Comme l'évêque de Londres, Tunstall, était un ami des lettres, Tyndale lui demanda la permission de travailler dans son palais et sous son patronage à la traduction du Nouveau Testament. Mais l'évêque, plus ami du grec classique que du grec du Nouveau Testament, répondit qu'il n'avait pas de place dans son palais, et qu'il lui conseillait de chercher ailleurs. Un négociant de Londres, Humphrey Monmouth, reçut Tyndale chez lui, et le jeune savant put, une année durant, se consacrer tranquillement à sa tâche.
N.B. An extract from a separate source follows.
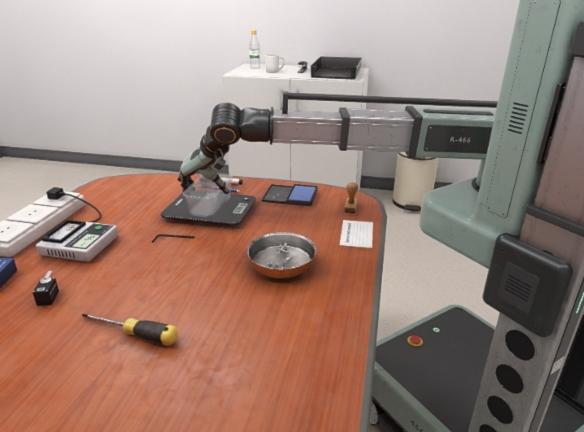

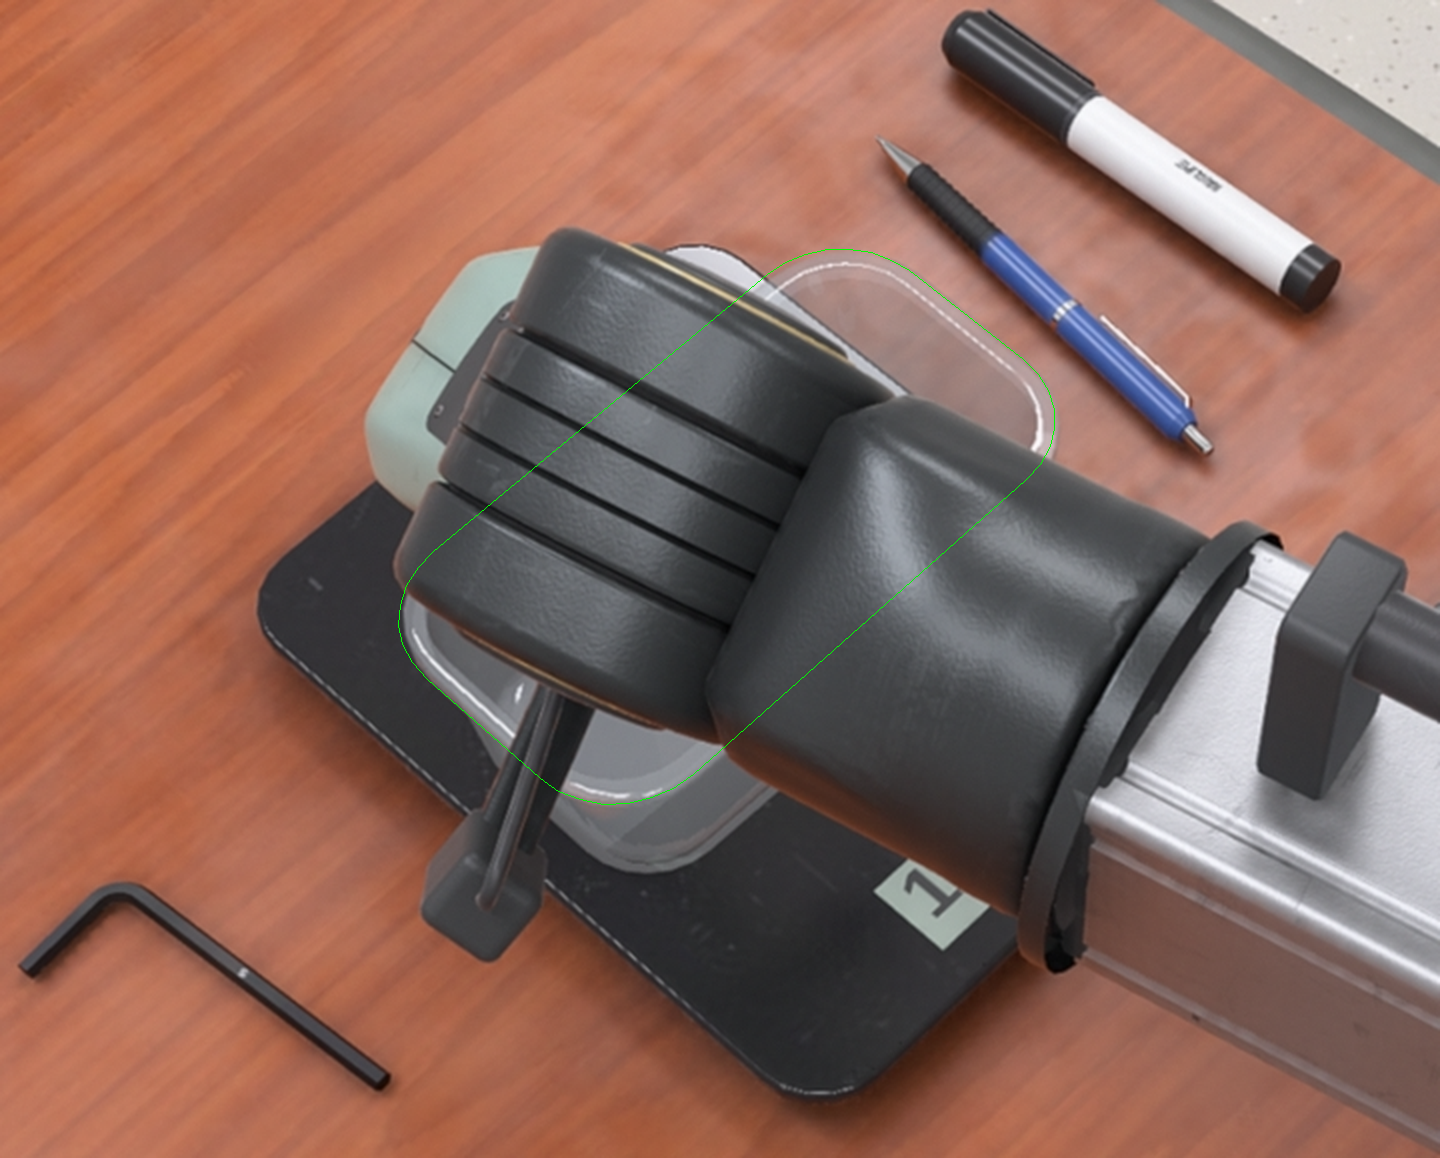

Les rapports qu'il eut pendant cette année avec les ecclésiastiques de la cité lui montrèrent clairement que quiconque troublerait ces hommes dans leur repos n'aurait aucune pitié à attendre d'eux. Il voyait des gens emprisonnés et mis à mort pour avoir lu ou possédé les écrits de Luther. Il n'ignorait pas qu'une traduction de la Bible en anglais serait considérée comme autrement dangereuse que les livres du réformateur allemand. «Ce n'était pas seulement dans le palais de l'évêque, dit-il, mais encore dans toute l'Angleterre, qu'il n'y avait pas de place pour s'essayer à une traduction des Écritures».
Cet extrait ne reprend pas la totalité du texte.